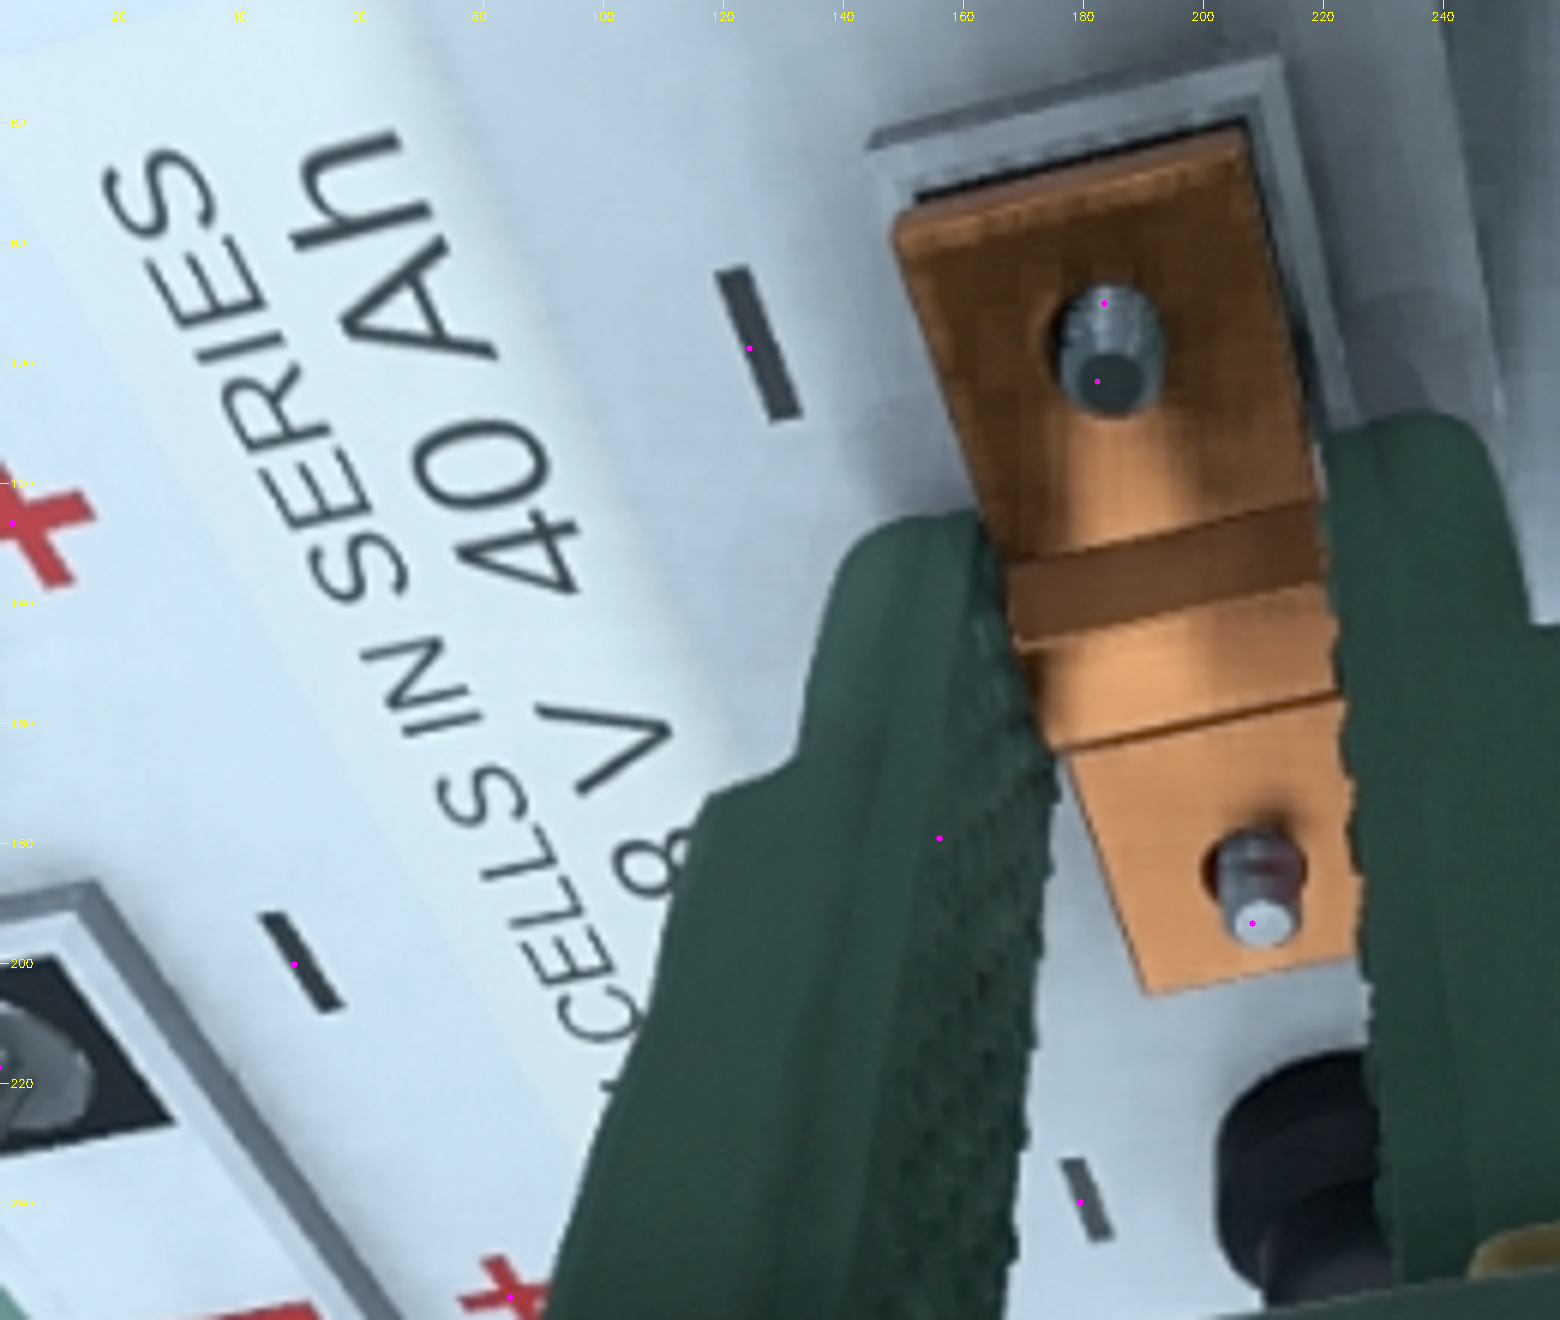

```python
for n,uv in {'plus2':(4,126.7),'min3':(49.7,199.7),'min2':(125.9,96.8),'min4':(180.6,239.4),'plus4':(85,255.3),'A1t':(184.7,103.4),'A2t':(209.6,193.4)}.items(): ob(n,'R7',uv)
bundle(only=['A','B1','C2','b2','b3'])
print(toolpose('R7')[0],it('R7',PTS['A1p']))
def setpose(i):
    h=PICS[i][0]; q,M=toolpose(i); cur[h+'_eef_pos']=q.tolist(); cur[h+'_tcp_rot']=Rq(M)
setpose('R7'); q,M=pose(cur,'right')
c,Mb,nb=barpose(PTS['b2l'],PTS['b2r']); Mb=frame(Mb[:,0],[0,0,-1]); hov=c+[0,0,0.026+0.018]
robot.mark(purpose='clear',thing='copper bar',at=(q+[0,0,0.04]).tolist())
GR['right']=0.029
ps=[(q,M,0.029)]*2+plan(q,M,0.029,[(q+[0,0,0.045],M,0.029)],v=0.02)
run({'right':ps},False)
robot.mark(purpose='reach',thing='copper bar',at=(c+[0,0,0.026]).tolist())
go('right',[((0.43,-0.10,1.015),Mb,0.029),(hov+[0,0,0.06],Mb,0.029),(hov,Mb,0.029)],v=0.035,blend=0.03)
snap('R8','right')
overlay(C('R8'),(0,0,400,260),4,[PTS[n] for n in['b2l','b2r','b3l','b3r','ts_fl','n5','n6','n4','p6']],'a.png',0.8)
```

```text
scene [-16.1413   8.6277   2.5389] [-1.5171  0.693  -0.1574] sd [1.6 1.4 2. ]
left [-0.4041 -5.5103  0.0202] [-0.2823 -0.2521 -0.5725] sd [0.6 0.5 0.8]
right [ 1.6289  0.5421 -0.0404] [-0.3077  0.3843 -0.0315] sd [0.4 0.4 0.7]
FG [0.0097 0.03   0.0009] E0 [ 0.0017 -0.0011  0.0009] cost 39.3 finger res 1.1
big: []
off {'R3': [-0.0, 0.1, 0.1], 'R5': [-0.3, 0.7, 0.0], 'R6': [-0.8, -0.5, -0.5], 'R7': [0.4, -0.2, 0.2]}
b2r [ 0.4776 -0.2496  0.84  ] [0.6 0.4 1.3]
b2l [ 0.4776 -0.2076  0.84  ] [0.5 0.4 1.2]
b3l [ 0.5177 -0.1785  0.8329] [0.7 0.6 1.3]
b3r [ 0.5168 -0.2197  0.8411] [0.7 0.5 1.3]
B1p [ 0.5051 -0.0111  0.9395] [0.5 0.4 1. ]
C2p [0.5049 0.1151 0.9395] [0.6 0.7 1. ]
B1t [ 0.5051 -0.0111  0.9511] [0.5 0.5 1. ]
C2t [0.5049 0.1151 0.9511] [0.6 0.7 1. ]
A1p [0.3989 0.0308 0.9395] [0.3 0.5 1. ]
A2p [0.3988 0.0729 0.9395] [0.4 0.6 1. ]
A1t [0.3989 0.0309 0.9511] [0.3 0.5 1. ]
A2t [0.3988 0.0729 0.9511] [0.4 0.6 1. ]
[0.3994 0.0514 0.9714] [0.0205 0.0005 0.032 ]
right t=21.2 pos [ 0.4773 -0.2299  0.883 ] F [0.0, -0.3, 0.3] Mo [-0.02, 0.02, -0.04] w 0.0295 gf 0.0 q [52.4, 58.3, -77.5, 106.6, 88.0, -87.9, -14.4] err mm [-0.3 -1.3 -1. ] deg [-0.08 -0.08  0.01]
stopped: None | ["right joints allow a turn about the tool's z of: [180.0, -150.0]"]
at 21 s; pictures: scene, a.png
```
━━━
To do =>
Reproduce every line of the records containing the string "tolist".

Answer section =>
    h=PICS[i][0]; q,M=toolpose(i); cur[h+'_eef_pos']=q.tolist(); cur[h+'_tcp_rot']=Rq(M)
robot.mark(purpose='clear',thing='copper bar',at=(q+[0,0,0.04]).tolist())
robot.mark(purpose='reach',thing='copper bar',at=(c+[0,0,0.026]).tolist())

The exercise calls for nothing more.